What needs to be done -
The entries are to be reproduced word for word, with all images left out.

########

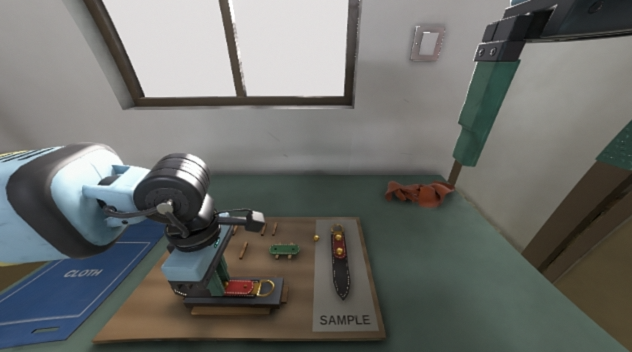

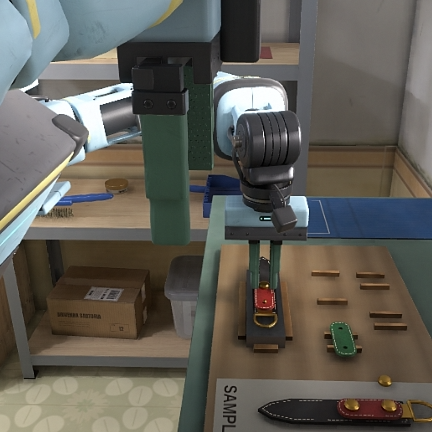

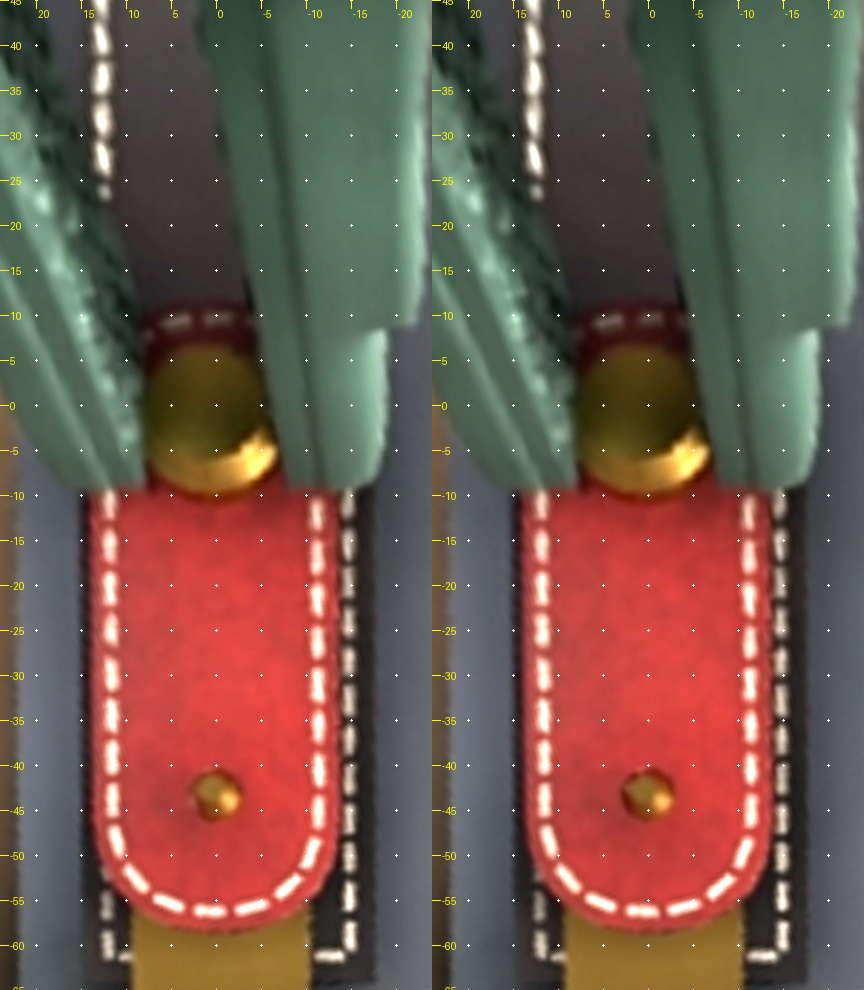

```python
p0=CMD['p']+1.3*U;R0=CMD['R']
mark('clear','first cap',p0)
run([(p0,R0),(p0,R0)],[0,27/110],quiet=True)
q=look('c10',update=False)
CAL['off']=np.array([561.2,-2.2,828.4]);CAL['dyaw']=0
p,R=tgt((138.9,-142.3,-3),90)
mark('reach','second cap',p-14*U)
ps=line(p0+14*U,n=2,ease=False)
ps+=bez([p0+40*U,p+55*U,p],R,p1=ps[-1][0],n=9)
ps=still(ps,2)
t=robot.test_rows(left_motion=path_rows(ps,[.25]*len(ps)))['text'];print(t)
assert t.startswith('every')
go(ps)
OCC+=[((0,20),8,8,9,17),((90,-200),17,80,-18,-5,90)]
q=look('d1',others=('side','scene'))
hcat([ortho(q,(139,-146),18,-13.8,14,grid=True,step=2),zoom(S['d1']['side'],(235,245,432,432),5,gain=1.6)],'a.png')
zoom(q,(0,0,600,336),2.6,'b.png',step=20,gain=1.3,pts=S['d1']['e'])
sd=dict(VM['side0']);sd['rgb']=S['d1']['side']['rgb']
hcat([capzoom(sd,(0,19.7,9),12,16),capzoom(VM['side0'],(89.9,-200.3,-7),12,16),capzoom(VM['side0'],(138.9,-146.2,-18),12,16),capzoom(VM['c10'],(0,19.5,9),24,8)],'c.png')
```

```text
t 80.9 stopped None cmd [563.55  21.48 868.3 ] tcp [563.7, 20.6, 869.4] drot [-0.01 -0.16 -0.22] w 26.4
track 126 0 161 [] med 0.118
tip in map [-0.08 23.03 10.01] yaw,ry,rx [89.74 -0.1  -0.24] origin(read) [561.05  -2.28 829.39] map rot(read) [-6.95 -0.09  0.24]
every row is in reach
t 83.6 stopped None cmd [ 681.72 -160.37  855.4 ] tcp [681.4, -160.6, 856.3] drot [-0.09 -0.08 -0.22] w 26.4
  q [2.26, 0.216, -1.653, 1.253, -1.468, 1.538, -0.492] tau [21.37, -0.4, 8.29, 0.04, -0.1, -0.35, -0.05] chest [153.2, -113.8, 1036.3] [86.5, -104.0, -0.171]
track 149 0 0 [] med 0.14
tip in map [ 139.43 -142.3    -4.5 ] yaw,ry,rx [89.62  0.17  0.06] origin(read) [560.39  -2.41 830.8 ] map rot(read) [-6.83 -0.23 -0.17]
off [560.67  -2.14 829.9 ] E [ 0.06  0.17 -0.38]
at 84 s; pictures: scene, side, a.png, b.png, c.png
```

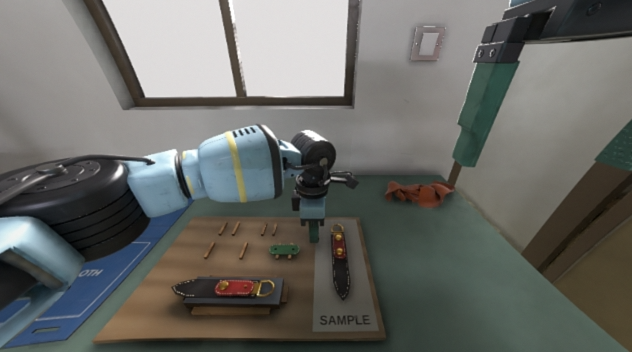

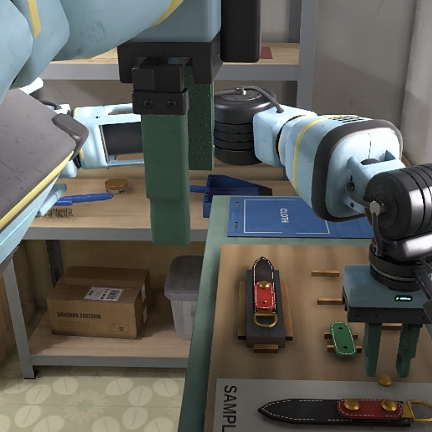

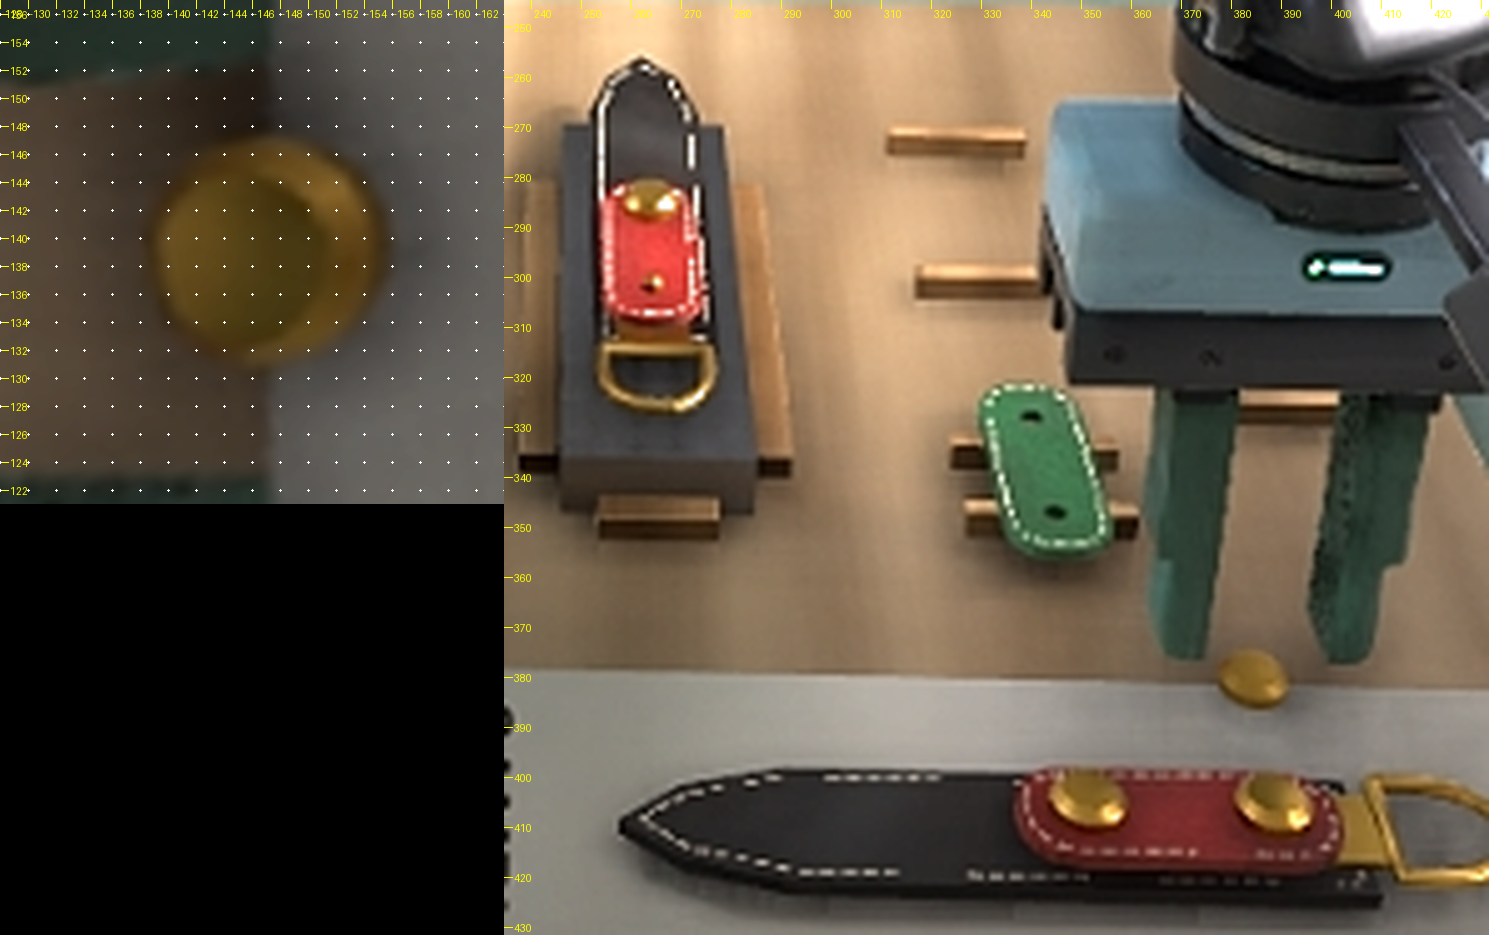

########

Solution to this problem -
```python
p0=CMD['p']+1.3*U;R0=CMD['R']
mark('clear','first cap',p0)
run([(p0,R0),(p0,R0)],[0,27/110],quiet=True)
q=look('c10',update=False)
CAL['off']=np.array([561.2,-2.2,828.4]);CAL['dyaw']=0
p,R=tgt((138.9,-142.3,-3),90)
mark('reach','second cap',p-14*U)
ps=line(p0+14*U,n=2,ease=False)
ps+=bez([p0+40*U,p+55*U,p],R,p1=ps[-1][0],n=9)
ps=still(ps,2)
t=robot.test_rows(left_motion=path_rows(ps,[.25]*len(ps)))['text'];print(t)
assert t.startswith('every')
go(ps)
OCC+=[((0,20),8,8,9,17),((90,-200),17,80,-18,-5,90)]
q=look('d1',others=('side','scene'))
hcat([ortho(q,(139,-146),18,-13.8,14,grid=True,step=2),zoom(S['d1']['side'],(235,245,432,432),5,gain=1.6)],'a.png')
zoom(q,(0,0,600,336),2.6,'b.png',step=20,gain=1.3,pts=S['d1']['e'])
sd=dict(VM['side0']);sd['rgb']=S['d1']['side']['rgb']
hcat([capzoom(sd,(0,19.7,9),12,16),capzoom(VM['side0'],(89.9,-200.3,-7),12,16),capzoom(VM['side0'],(138.9,-146.2,-18),12,16),capzoom(VM['c10'],(0,19.5,9),24,8)],'c.png')
```

```text
t 80.9 stopped None cmd [563.55  21.48 868.3 ] tcp [563.7, 20.6, 869.4] drot [-0.01 -0.16 -0.22] w 26.4
track 126 0 161 [] med 0.118
tip in map [-0.08 23.03 10.01] yaw,ry,rx [89.74 -0.1  -0.24] origin(read) [561.05  -2.28 829.39] map rot(read) [-6.95 -0.09  0.24]
every row is in reach
t 83.6 stopped None cmd [ 681.72 -160.37  855.4 ] tcp [681.4, -160.6, 856.3] drot [-0.09 -0.08 -0.22] w 26.4
  q [2.26, 0.216, -1.653, 1.253, -1.468, 1.538, -0.492] tau [21.37, -0.4, 8.29, 0.04, -0.1, -0.35, -0.05] chest [153.2, -113.8, 1036.3] [86.5, -104.0, -0.171]
track 149 0 0 [] med 0.14
tip in map [ 139.43 -142.3    -4.5 ] yaw,ry,rx [89.62  0.17  0.06] origin(read) [560.39  -2.41 830.8 ] map rot(read) [-6.83 -0.23 -0.17]
off [560.67  -2.14 829.9 ] E [ 0.06  0.17 -0.38]
at 84 s; pictures: scene, side, a.png, b.png, c.png
```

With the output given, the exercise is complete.